Talk Information 03/10/2022

Title: Improving the Privacy-Accuracy-Communication Tradeoffs in Federated Learning

Speaker: Peter Kairouz
Date and Time: 03/10/2022 4:10PM ET
Location: Phillips 233 and Zoom

Abstract: I will start this talk by overviewing federated learning and its core data minimization principles. I will then describe how privacy can be strengthened using complementary privacy techniques such as differential privacy, secure multi-party computation, and privacy auditing methods. I will spend much of the talk describing how we can carefully combine technologies like differential privacy and secure aggregation to obtain formal distributed privacy guarantees without fully trusting the server in adding noise. I will present a comprehensive end-to-end system, which appropriately discretizes the data and adds discrete Gaussian or Skellam noise before performing secure aggregation. I will conclude by showing experimental results that demonstrate that our solution is able to achieve a comparable accuracy to central differential privacy (which requires trusting the server in adding noise) with just 16 bits of precision per value. If time permits, I will highlight new work on combining linear compression schemes with secure aggregation and differential privacy to reduce the communication overhead down to less than 1 bit per value without sacrificing accuracy. 
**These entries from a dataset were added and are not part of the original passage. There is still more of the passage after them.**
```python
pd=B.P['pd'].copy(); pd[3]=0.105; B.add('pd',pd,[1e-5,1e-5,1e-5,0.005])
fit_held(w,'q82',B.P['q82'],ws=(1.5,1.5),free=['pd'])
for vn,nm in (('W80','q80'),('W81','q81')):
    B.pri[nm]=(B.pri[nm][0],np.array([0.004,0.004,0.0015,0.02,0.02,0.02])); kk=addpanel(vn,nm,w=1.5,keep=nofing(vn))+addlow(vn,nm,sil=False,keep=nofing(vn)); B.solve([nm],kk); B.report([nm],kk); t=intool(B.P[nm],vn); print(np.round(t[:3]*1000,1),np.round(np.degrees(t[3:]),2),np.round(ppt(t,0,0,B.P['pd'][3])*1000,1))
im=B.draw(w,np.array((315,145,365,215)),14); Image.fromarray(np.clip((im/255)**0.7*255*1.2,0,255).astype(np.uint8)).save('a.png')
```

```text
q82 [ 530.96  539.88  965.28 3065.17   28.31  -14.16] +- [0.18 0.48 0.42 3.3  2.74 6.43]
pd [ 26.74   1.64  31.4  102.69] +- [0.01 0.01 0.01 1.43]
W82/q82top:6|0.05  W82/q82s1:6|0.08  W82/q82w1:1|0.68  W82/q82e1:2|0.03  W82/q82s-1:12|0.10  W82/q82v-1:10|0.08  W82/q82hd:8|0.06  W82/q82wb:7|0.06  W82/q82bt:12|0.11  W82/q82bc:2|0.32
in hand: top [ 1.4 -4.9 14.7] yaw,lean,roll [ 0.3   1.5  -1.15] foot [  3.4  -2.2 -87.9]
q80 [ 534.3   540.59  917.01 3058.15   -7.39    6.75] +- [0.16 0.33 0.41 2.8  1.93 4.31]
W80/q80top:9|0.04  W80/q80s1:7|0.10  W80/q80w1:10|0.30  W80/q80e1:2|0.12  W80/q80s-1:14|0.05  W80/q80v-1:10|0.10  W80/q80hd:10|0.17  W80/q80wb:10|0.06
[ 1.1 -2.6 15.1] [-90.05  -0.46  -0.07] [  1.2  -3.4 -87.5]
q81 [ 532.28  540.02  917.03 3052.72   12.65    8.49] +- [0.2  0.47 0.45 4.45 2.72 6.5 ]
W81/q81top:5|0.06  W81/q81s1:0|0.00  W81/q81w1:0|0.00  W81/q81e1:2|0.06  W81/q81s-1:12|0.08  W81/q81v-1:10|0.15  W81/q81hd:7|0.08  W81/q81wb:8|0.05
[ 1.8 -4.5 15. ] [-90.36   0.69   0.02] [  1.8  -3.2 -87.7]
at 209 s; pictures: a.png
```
Bio: Peter Kairouz is a research scientist at Google, where he coordinates research efforts on federated learning and privacy-preserving technologies. Before joining Google, he was a Postdoctoral Research Fellow at Stanford University. He received his Ph.D. in electrical and computer engineering from the University of Illinois at Urbana-Champaign (UIUC). He is the recipient of the 2012 Roberto Padovani Scholarship from Qualcomm’s Research Center, the 2015 ACM SIGMETRICS Best Paper Award, the 2021 ACM Conference on Computer and Communications Security (CCS) Best Paper Award, the 2015 Qualcomm Innovation Fellowship Finalist Award, and the 2016 Harold L. Olesen Award for Excellence in Undergraduate Teaching from UIUC.